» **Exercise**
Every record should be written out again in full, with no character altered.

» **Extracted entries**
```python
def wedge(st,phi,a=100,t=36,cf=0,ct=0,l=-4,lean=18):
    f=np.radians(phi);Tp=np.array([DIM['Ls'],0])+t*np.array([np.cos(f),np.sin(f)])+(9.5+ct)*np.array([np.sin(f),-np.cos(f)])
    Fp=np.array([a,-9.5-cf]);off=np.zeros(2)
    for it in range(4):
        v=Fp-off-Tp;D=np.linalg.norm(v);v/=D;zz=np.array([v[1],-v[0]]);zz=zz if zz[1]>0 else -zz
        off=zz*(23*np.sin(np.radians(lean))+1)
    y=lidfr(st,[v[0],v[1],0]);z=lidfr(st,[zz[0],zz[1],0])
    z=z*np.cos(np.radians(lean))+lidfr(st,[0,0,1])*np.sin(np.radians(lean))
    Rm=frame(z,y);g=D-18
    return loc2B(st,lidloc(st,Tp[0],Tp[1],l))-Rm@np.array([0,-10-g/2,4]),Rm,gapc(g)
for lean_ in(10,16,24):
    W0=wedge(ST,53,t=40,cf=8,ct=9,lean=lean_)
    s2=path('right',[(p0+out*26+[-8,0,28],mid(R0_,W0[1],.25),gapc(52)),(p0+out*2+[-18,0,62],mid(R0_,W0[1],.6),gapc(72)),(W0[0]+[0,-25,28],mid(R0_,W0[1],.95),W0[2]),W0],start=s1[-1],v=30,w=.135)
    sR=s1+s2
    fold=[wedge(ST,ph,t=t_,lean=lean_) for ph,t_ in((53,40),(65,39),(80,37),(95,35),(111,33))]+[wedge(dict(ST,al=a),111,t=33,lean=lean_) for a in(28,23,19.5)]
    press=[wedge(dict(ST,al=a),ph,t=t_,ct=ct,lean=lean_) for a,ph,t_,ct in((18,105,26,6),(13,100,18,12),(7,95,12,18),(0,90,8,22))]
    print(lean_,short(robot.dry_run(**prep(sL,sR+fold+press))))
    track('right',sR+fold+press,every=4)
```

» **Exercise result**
```python
def wedge(st,phi,a=100,t=36,cf=0,ct=0,l=-4,lean=18):
    f=np.radians(phi);Tp=np.array([DIM['Ls'],0])+t*np.array([np.cos(f),np.sin(f)])+(9.5+ct)*np.array([np.sin(f),-np.cos(f)])
    Fp=np.array([a,-9.5-cf]);off=np.zeros(2)
    for it in range(4):
        v=Fp-off-Tp;D=np.linalg.norm(v);v/=D;zz=np.array([v[1],-v[0]]);zz=zz if zz[1]>0 else -zz
        off=zz*(23*np.sin(np.radians(lean))+1)
    y=lidfr(st,[v[0],v[1],0]);z=lidfr(st,[zz[0],zz[1],0])
    z=z*np.cos(np.radians(lean))+lidfr(st,[0,0,1])*np.sin(np.radians(lean))
    Rm=frame(z,y);g=D-18
    return loc2B(st,lidloc(st,Tp[0],Tp[1],l))-Rm@np.array([0,-10-g/2,4]),Rm,gapc(g)
for lean_ in(10,16,24):
    W0=wedge(ST,53,t=40,cf=8,ct=9,lean=lean_)
    s2=path('right',[(p0+out*26+[-8,0,28],mid(R0_,W0[1],.25),gapc(52)),(p0+out*2+[-18,0,62],mid(R0_,W0[1],.6),gapc(72)),(W0[0]+[0,-25,28],mid(R0_,W0[1],.95),W0[2]),W0],start=s1[-1],v=30,w=.135)
    sR=s1+s2
    fold=[wedge(ST,ph,t=t_,lean=lean_) for ph,t_ in((53,40),(65,39),(80,37),(95,35),(111,33))]+[wedge(dict(ST,al=a),111,t=33,lean=lean_) for a in(28,23,19.5)]
    press=[wedge(dict(ST,al=a),ph,t=t_,ct=ct,lean=lean_) for a,ph,t_,ct in((18,105,26,6),(13,100,18,12),(7,95,12,18),(0,90,8,22))]
    print(lean_,short(robot.dry_run(**prep(sL,sR+fold+press))))
    track('right',sR+fold+press,every=4)
```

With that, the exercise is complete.